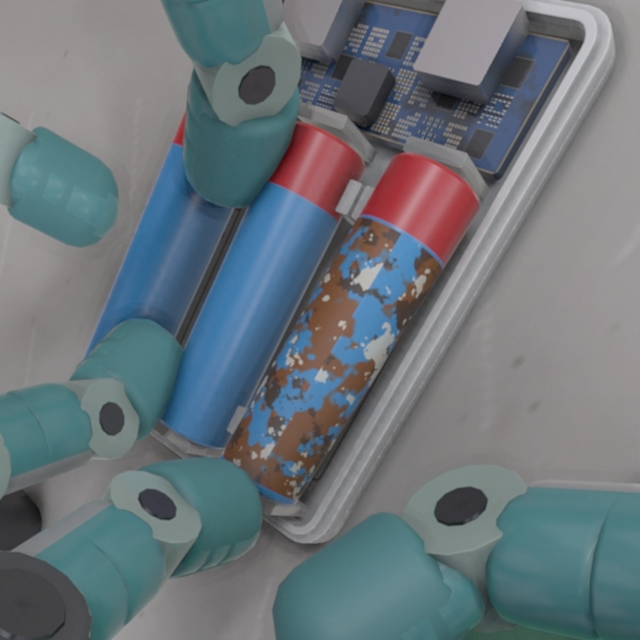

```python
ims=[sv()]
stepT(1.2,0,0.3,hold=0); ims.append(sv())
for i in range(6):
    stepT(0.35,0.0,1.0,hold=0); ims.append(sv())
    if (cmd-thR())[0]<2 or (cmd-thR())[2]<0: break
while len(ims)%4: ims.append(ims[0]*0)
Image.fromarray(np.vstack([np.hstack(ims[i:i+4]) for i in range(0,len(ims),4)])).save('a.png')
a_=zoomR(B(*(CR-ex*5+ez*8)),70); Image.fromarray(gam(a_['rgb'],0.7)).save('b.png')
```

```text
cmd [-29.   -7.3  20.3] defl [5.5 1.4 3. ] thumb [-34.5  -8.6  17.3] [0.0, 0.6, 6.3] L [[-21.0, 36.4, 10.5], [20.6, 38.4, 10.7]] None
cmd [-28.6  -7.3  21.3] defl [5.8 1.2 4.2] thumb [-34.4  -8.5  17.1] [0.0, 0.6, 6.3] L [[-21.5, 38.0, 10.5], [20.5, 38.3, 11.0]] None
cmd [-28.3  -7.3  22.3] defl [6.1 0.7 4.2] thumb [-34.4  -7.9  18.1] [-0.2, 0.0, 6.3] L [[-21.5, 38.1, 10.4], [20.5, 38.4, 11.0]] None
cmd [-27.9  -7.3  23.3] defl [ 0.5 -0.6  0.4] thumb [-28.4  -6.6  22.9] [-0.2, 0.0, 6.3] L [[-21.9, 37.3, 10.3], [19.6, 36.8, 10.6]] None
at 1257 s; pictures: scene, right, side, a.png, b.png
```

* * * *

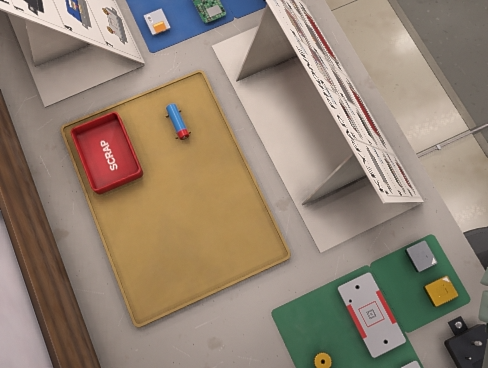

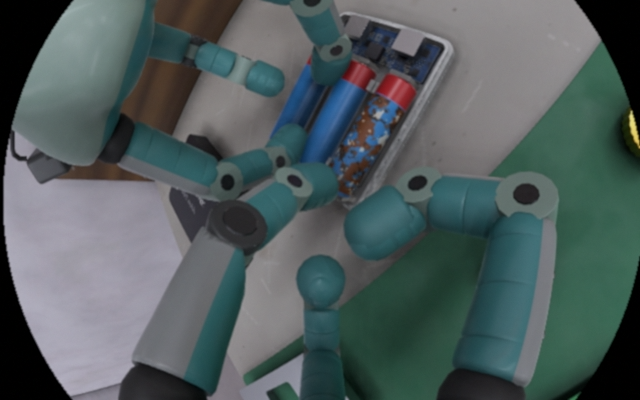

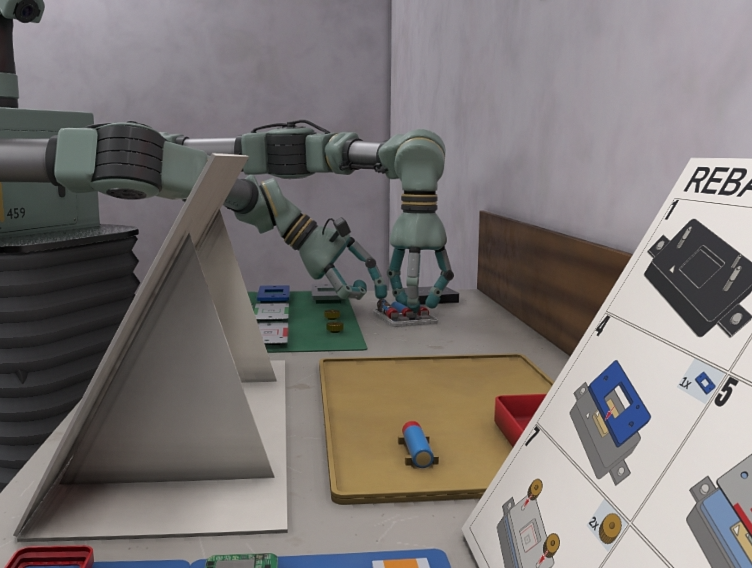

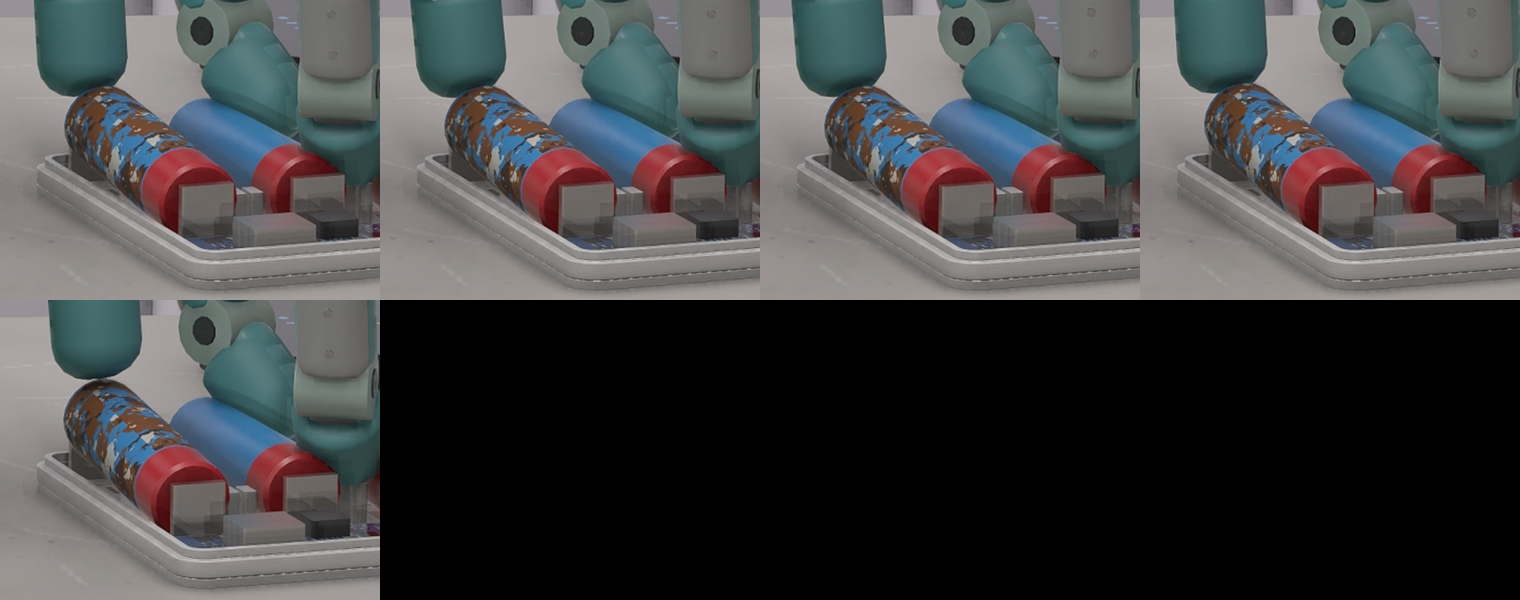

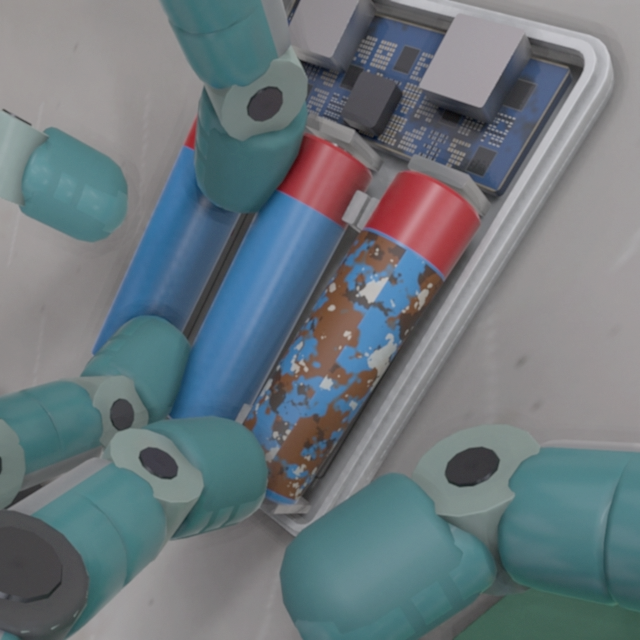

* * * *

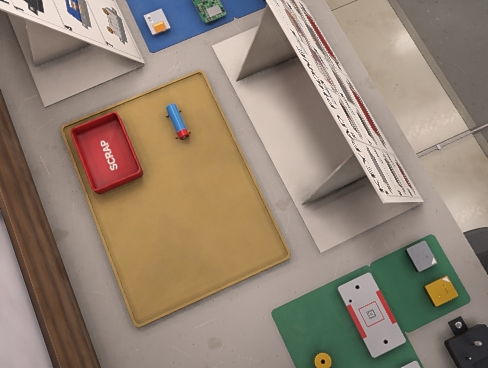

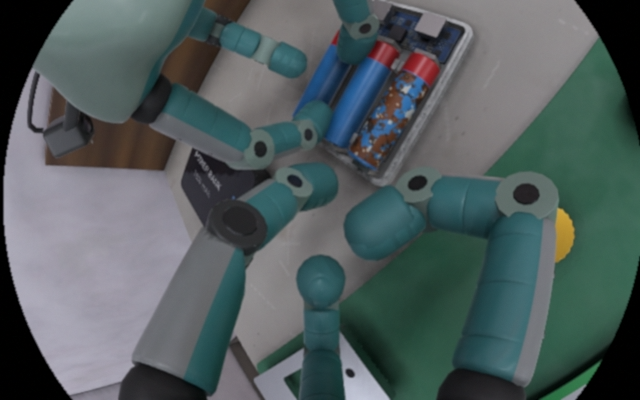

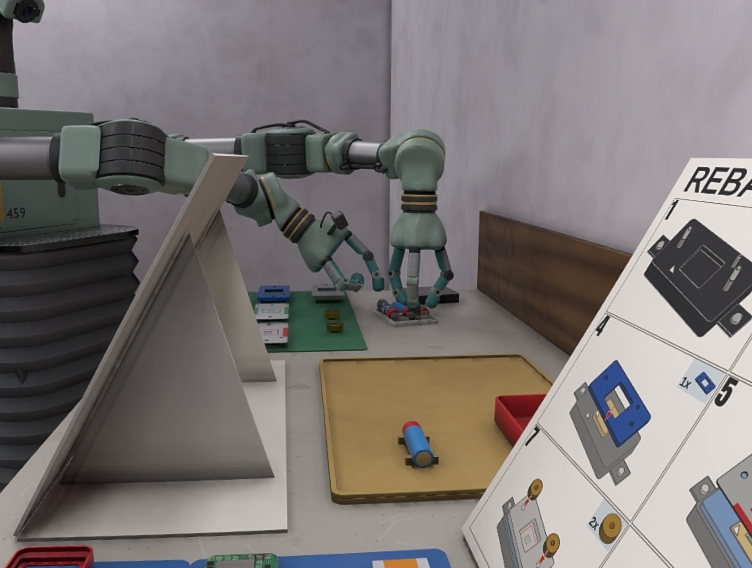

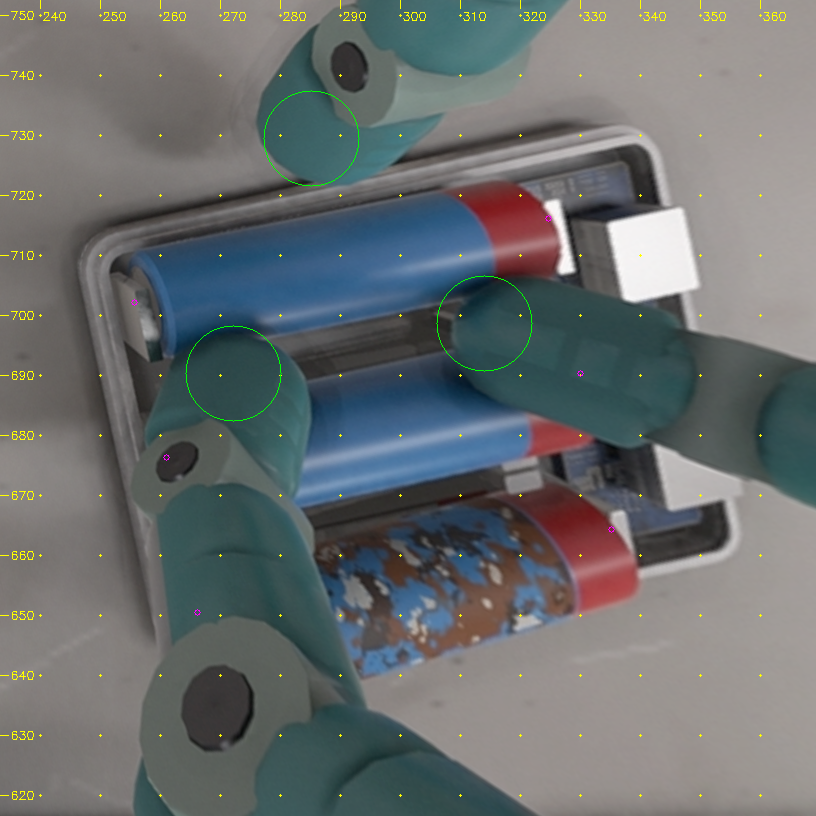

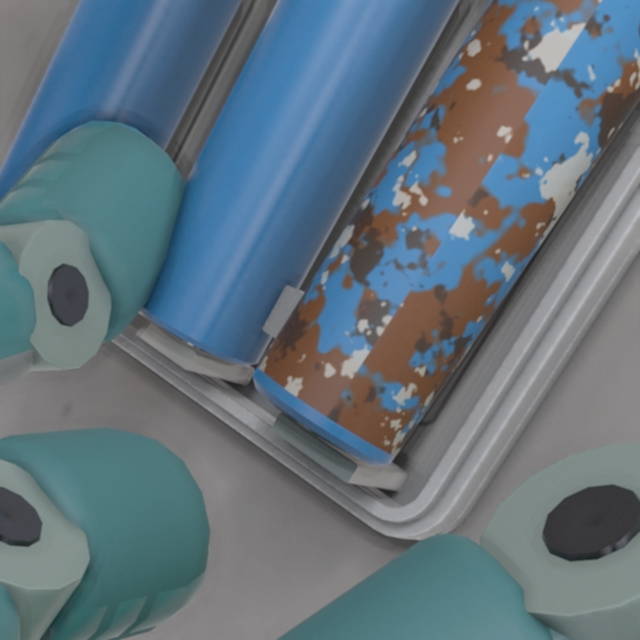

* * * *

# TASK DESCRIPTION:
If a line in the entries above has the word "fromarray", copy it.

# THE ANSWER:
Image.fromarray(np.vstack([np.hstack(ims[i:i+4]) for i in range(0,len(ims),4)])).save('a.png')
a_=zoomR(B(*(CR-ex*5+ez*8)),70); Image.fromarray(gam(a_['rgb'],0.7)).save('b.png')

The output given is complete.